Mamadou Kassé demande un dialogue politique sur les élections territoriales et pose la révision des listes et la validité des pièces d’identité.
Au Sénégal, l’absence de date officielle pour les prochaines élections territoriales alimente les interrogations des formations politiques. Le débat porte désormais sur les conditions pratiques de préparation du scrutin.
Secrétaire national aux affaires économiques et financières de l’Alliance pour la République (APR) et président du Conseil départemental de Tambacounda, Mamadou Kassé demande des éclaircissements aux autorités. Il cite notamment la révision des listes électorales et la question des pièces d’identité. Selon Mamadou Kassé, sa propre carte arrive à expiration en décembre 2026. « Si on va aux élections en janvier 2027, on y va dans quelles conditions ? », s’interroge-t-il.
Le débat sur le dialogue autour des élections territoriales intervient aussi dans un contexte de possible couplage avec de futures législatives, si l’Assemblée nationale était dissoute. Mamadou Kassé relève, dans des propos rapportés par Pressafrik, que les deux scrutins ne répondent pas à la même logique et pose la question de la formation des alliances : « Comment les alliances vont se faire si effectivement on doit coupler deux élections qui ne sont pas de même nature ? »
Les conseillers départementaux et municipaux élus le 23 janvier 2022 doivent voir leur mandat renouvelé au plus tard le 23 janvier 2027, avec un scrutin prévu entre le 24 décembre 2026 et le 23 janvier 2027. Une dissolution de l’Assemblée nationale ne peut juridiquement intervenir qu’à partir de fin novembre 2026, ce qui crée un décalage entre les deux calendriers.

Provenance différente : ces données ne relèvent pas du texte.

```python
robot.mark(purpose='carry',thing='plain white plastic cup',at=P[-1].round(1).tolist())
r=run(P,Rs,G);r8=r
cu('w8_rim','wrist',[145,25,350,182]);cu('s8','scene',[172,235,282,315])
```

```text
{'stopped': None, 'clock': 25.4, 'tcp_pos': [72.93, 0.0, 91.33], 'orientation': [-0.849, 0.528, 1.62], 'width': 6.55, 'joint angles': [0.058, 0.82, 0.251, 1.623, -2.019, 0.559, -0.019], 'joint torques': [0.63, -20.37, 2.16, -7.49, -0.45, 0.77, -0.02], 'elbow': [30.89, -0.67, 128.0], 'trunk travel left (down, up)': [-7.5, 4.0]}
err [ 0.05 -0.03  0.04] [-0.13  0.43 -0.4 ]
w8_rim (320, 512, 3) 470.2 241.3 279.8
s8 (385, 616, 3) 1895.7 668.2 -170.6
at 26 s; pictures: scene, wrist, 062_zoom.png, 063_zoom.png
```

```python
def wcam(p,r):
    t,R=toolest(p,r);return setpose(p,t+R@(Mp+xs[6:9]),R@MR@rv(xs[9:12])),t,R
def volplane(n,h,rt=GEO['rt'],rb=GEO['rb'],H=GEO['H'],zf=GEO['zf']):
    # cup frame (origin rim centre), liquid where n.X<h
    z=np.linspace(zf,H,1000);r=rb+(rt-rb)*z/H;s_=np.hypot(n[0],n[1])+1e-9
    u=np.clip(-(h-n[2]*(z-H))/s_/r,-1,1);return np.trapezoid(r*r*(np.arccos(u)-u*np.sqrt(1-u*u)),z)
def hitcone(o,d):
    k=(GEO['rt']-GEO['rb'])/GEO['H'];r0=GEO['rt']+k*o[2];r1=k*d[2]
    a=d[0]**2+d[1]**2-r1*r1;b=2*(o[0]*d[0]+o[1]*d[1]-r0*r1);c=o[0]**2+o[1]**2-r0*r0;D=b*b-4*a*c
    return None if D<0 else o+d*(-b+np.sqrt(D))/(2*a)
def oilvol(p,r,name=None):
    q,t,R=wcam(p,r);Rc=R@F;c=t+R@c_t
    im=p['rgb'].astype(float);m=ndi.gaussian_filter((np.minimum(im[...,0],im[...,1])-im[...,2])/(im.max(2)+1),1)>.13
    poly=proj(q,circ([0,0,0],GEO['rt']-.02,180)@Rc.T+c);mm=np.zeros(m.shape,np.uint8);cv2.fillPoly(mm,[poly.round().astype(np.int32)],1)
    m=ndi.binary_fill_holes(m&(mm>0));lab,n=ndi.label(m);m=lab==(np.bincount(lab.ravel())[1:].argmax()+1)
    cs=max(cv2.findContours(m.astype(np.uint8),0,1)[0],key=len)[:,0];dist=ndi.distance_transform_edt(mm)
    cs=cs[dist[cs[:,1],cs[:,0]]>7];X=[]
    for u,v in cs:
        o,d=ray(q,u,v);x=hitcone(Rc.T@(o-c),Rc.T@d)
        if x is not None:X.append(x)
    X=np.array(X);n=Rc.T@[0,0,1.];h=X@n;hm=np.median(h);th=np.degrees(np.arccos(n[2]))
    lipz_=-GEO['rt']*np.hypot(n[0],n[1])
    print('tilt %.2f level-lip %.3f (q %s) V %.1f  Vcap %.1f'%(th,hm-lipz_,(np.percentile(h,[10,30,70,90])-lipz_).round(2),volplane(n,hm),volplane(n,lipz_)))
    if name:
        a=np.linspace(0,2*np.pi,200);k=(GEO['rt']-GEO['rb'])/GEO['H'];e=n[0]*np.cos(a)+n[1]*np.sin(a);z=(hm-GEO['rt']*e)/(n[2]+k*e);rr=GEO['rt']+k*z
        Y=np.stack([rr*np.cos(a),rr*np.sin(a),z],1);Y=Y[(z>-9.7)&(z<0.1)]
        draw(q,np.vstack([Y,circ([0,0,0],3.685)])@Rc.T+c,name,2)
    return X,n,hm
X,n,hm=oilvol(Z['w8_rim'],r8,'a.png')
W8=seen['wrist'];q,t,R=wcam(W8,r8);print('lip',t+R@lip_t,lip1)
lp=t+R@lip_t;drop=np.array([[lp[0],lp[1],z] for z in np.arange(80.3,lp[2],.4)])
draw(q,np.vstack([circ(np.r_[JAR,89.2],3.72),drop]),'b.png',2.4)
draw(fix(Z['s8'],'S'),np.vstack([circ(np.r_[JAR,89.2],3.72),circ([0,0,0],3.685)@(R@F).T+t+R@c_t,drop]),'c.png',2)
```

L’APR dit respecter le calendrier électoral comme principe républicain. Mamadou Kassé met toutefois en garde contre toute modification décidée sans les acteurs politiques. « On ne peut pas changer les règles du jeu sans les acteurs du jeu », affirme-t-il, en appelant au retour de la concertation politique au Sénégal.
Malgré l’incertitude sur l’organisation du scrutin, le président du Conseil départemental de Tambacounda assure que les formations politiques ont déjà commencé à se préparer sur le terrain.